SEAPOWER RESOURCES INTERNATIONAL LIMITED 海暉國際實業有限公司

(Provisional Liquidators Appointed)

(Incorporated in the Cayman Islands with limited liability)

TERMINATION OF THE RESTRUCTURING OF

SEAPOWER RESOURCES INTERNATIONAL LIMITED (PROVISIONAL LIQUIDATORS APPOINTED) INVOLVING, INTER ALIA, CAPITAL REORGANISATION, DEBT RESTRUCTURING INVOLVING CREDITORS’ SCHEMES OF ARRANGEMENT IN ACCORDANCE WITH SECTION 86 OF THE CAYMAN COMPANIES LAW AND SECTION 166 OF THE COMPANIES ORDINANCE, SUBSCRIPTION OF NEW SHARES AND WARRANTS, WHITEWASH WAIVER, OTHER PROPOSALS REGARDING ADOPTION OF NEW SHARE OPTION SCHEME AND GENERAL MANDATE TO ISSUE NEW SHARES

ANNOUNCEMENT

In view of the Investors’ on-going defaults in relation to the Subscription proceeds and the post closing working capital, the Provisional Liquidators, with the agreement of the committee of creditors, have terminated the Restructuring Agreement with effect from 12:30pm on 5 March 2003.

The Provisional Liquidators are currently searching for and negotiating with alternative investors with a view to entering into a formal restructuring agreement as soon as possible. In addition, the Provisional Liquidators are reviewing their rights under the Restructuring Agreement in respect of the Investors’ on-going defaults. Further announcements including, but not limited to the restructuring of the Company and the progress on the winding up petition will be issued as and when appropriate.

Trading in the Shares of the Company has been suspended since 2:30 p.m. on 28 December 2001 and will remain suspended until further notice.

— 1 —

Reference is made to the circular issued by the Company and the Investors dated 14 November 2002 (the “Circular”) and the announcement made by the Company dated 21 February 2003. Terms used in this announcement shall have the same meaning as those defined in the Circular.

The Provisional Liquidators announce that the Investors continue to be in default in relation to the Subscription proceeds of HK$69,000,000 and an amount equal to a post-closing working capital amount of approximately HK$6,200,000 under the Restructuring Agreement. The Provisional Liquidators, with the agreement of the committee of creditors, have terminated the Restructuring Agreement with effect from 12:30pm on 5 March 2003 and the deposit of HK$2,000,000 paid by the Investors has been forfeited pursuant to the Restructuring Agreement.

The Provisional Liquidators are currently searching for and negotiating with alternative investors with a view to entering into a formal restructuring agreement as soon as possible.

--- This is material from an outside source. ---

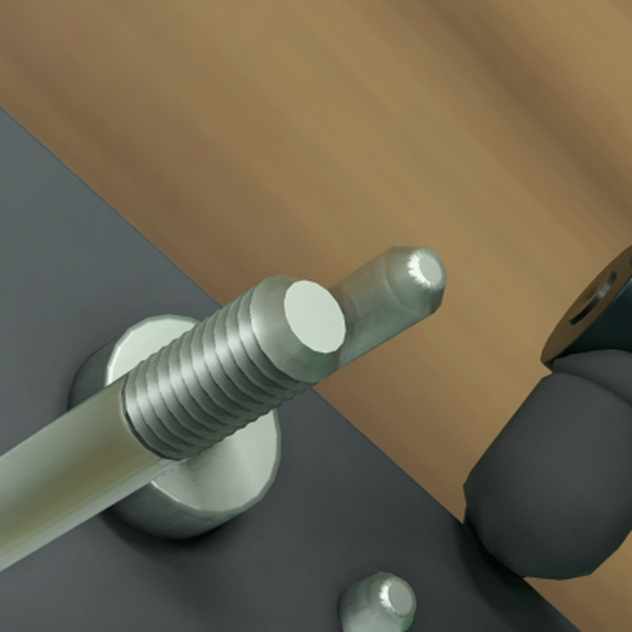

In addition, the Provisional Liquidators are reviewing their rights under the Restructuring Agreement in respect of the Investors’ on-going defaults. Further announcements including, but not limited to the restructuring of the Company and the progress on the winding up petition will be issued as and when appropriate.

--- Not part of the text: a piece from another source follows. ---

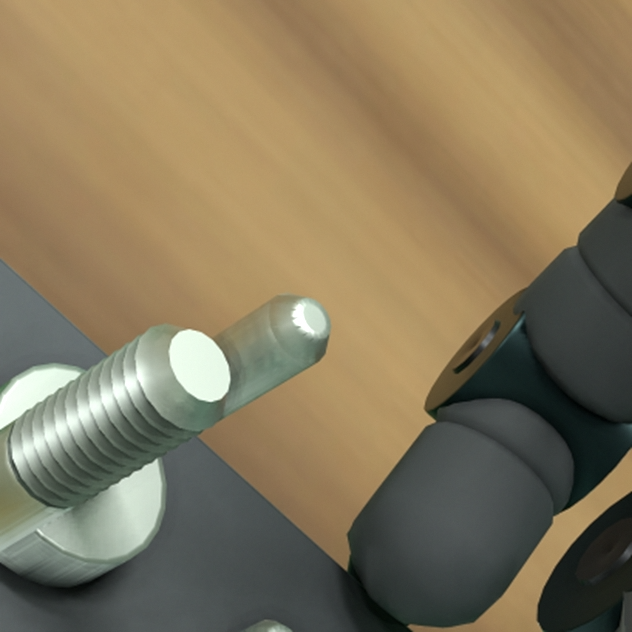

Trading in the Shares of the Company has been suspended since 2:30 p.m. on 28 December 2001 and will remain suspended until further notice.

For and on behalf of SEAPOWER RESOURCES INTERNATIONAL LIMITED

(Provisional Liquidators Appointed) Cosimo Borrelli Fan Wai Kuen

Joint and Several Provisional Liquidators

Hong Kong, 5 March 2003

The Provisional Liquidators jointly and severally accept full responsibility for the accuracy of the information contained in this announcement and confirm, having made all reasonable inquiries, that to the best of their knowledge, the opinions expressed in this announcement have been arrived at after due and careful consideration and there are no other facts not contained in this announcement, the omission of which would make any statement in this announcement misleading.

Please also refer to the published version of this announcement in The Standard.